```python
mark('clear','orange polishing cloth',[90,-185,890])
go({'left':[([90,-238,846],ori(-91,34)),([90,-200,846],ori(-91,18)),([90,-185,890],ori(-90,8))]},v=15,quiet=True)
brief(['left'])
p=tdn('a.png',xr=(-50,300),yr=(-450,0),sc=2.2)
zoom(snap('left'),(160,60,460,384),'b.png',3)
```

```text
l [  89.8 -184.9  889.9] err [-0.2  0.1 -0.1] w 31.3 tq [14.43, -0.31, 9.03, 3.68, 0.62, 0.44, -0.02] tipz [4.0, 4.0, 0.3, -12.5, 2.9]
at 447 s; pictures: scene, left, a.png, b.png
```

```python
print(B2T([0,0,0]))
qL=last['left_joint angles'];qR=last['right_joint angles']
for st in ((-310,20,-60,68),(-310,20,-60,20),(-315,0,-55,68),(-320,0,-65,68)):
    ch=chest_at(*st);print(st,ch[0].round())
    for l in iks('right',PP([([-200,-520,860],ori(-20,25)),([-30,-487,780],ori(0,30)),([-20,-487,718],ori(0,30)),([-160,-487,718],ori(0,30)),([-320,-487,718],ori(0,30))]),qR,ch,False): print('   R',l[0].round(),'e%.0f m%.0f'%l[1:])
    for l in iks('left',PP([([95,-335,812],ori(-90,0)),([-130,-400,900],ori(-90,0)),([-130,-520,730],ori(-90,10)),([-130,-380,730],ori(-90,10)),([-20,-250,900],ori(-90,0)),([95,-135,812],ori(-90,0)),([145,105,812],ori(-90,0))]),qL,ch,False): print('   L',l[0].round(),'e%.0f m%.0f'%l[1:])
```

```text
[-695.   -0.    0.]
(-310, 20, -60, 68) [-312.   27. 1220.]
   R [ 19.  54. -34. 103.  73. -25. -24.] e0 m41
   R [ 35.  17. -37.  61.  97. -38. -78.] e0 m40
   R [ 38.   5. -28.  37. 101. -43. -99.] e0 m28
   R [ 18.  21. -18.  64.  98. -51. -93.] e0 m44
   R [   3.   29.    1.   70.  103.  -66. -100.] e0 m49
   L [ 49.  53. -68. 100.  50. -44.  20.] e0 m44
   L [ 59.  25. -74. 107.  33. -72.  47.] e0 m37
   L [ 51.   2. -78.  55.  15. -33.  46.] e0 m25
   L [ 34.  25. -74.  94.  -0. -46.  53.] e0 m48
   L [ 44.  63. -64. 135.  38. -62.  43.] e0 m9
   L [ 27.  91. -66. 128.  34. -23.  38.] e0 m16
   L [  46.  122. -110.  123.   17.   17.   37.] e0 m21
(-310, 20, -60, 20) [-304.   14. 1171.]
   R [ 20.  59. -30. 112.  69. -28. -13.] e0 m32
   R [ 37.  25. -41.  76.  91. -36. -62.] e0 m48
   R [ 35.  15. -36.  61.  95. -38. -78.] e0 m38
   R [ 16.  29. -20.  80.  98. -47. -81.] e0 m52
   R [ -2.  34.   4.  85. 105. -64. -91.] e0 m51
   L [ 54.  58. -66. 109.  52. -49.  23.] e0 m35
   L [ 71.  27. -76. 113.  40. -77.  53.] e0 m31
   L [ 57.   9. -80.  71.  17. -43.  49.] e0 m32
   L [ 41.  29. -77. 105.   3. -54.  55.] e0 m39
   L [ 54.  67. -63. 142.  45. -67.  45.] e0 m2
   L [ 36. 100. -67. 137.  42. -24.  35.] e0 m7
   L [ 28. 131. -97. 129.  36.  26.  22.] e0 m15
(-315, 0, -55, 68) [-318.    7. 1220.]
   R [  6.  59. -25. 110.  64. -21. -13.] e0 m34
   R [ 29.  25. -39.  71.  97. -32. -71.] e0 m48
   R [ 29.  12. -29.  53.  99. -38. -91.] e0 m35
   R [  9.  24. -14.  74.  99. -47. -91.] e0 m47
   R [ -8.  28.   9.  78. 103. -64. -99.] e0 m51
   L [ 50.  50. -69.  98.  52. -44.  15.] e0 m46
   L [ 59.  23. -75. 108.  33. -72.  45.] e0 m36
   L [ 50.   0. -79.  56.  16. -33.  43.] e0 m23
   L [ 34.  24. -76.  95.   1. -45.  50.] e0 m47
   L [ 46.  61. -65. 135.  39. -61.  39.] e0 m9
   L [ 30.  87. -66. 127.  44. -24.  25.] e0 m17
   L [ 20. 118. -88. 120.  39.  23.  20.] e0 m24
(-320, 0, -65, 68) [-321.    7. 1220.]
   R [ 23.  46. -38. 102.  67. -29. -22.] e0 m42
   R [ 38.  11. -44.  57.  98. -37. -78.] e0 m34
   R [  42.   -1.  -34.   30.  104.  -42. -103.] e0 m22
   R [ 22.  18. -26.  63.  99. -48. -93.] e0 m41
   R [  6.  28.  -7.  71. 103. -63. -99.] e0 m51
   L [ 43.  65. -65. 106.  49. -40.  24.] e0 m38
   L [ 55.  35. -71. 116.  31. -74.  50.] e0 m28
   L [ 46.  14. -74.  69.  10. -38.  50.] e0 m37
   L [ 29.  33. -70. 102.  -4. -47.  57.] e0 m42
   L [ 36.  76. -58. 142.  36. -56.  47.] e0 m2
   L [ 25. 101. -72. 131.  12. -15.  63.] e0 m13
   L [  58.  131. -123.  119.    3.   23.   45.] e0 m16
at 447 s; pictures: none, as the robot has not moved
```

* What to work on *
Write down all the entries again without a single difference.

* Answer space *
```python
mark('clear','orange polishing cloth',[90,-185,890])
go({'left':[([90,-238,846],ori(-91,34)),([90,-200,846],ori(-91,18)),([90,-185,890],ori(-90,8))]},v=15,quiet=True)
brief(['left'])
p=tdn('a.png',xr=(-50,300),yr=(-450,0),sc=2.2)
zoom(snap('left'),(160,60,460,384),'b.png',3)
```

```text
l [  89.8 -184.9  889.9] err [-0.2  0.1 -0.1] w 31.3 tq [14.43, -0.31, 9.03, 3.68, 0.62, 0.44, -0.02] tipz [4.0, 4.0, 0.3, -12.5, 2.9]
at 447 s; pictures: scene, left, a.png, b.png
```

```python
print(B2T([0,0,0]))
qL=last['left_joint angles'];qR=last['right_joint angles']
for st in ((-310,20,-60,68),(-310,20,-60,20),(-315,0,-55,68),(-320,0,-65,68)):
    ch=chest_at(*st);print(st,ch[0].round())
    for l in iks('right',PP([([-200,-520,860],ori(-20,25)),([-30,-487,780],ori(0,30)),([-20,-487,718],ori(0,30)),([-160,-487,718],ori(0,30)),([-320,-487,718],ori(0,30))]),qR,ch,False): print('   R',l[0].round(),'e%.0f m%.0f'%l[1:])
    for l in iks('left',PP([([95,-335,812],ori(-90,0)),([-130,-400,900],ori(-90,0)),([-130,-520,730],ori(-90,10)),([-130,-380,730],ori(-90,10)),([-20,-250,900],ori(-90,0)),([95,-135,812],ori(-90,0)),([145,105,812],ori(-90,0))]),qL,ch,False): print('   L',l[0].round(),'e%.0f m%.0f'%l[1:])
```

```text
[-695.   -0.    0.]
(-310, 20, -60, 68) [-312.   27. 1220.]
   R [ 19.  54. -34. 103.  73. -25. -24.] e0 m41
   R [ 35.  17. -37.  61.  97. -38. -78.] e0 m40
   R [ 38.   5. -28.  37. 101. -43. -99.] e0 m28
   R [ 18.  21. -18.  64.  98. -51. -93.] e0 m44
   R [   3.   29.    1.   70.  103.  -66. -100.] e0 m49
   L [ 49.  53. -68. 100.  50. -44.  20.] e0 m44
   L [ 59.  25. -74. 107.  33. -72.  47.] e0 m37
   L [ 51.   2. -78.  55.  15. -33.  46.] e0 m25
   L [ 34.  25. -74.  94.  -0. -46.  53.] e0 m48
   L [ 44.  63. -64. 135.  38. -62.  43.] e0 m9
   L [ 27.  91. -66. 128.  34. -23.  38.] e0 m16
   L [  46.  122. -110.  123.   17.   17.   37.] e0 m21
(-310, 20, -60, 20) [-304.   14. 1171.]
   R [ 20.  59. -30. 112.  69. -28. -13.] e0 m32
   R [ 37.  25. -41.  76.  91. -36. -62.] e0 m48
   R [ 35.  15. -36.  61.  95. -38. -78.] e0 m38
   R [ 16.  29. -20.  80.  98. -47. -81.] e0 m52
   R [ -2.  34.   4.  85. 105. -64. -91.] e0 m51
   L [ 54.  58. -66. 109.  52. -49.  23.] e0 m35
   L [ 71.  27. -76. 113.  40. -77.  53.] e0 m31
   L [ 57.   9. -80.  71.  17. -43.  49.] e0 m32
   L [ 41.  29. -77. 105.   3. -54.  55.] e0 m39
   L [ 54.  67. -63. 142.  45. -67.  45.] e0 m2
   L [ 36. 100. -67. 137.  42. -24.  35.] e0 m7
   L [ 28. 131. -97. 129.  36.  26.  22.] e0 m15
(-315, 0, -55, 68) [-318.    7. 1220.]
   R [  6.  59. -25. 110.  64. -21. -13.] e0 m34
   R [ 29.  25. -39.  71.  97. -32. -71.] e0 m48
   R [ 29.  12. -29.  53.  99. -38. -91.] e0 m35
   R [  9.  24. -14.  74.  99. -47. -91.] e0 m47
   R [ -8.  28.   9.  78. 103. -64. -99.] e0 m51
   L [ 50.  50. -69.  98.  52. -44.  15.] e0 m46
   L [ 59.  23. -75. 108.  33. -72.  45.] e0 m36
   L [ 50.   0. -79.  56.  16. -33.  43.] e0 m23
   L [ 34.  24. -76.  95.   1. -45.  50.] e0 m47
   L [ 46.  61. -65. 135.  39. -61.  39.] e0 m9
   L [ 30.  87. -66. 127.  44. -24.  25.] e0 m17
   L [ 20. 118. -88. 120.  39.  23.  20.] e0 m24
(-320, 0, -65, 68) [-321.    7. 1220.]
   R [ 23.  46. -38. 102.  67. -29. -22.] e0 m42
   R [ 38.  11. -44.  57.  98. -37. -78.] e0 m34
   R [  42.   -1.  -34.   30.  104.  -42. -103.] e0 m22
   R [ 22.  18. -26.  63.  99. -48. -93.] e0 m41
   R [  6.  28.  -7.  71. 103. -63. -99.] e0 m51
   L [ 43.  65. -65. 106.  49. -40.  24.] e0 m38
   L [ 55.  35. -71. 116.  31. -74.  50.] e0 m28
   L [ 46.  14. -74.  69.  10. -38.  50.] e0 m37
   L [ 29.  33. -70. 102.  -4. -47.  57.] e0 m42
   L [ 36.  76. -58. 142.  36. -56.  47.] e0 m2
   L [ 25. 101. -72. 131.  12. -15.  63.] e0 m13
   L [  58.  131. -123.  119.    3.   23.   45.] e0 m16
at 447 s; pictures: none, as the robot has not moved
```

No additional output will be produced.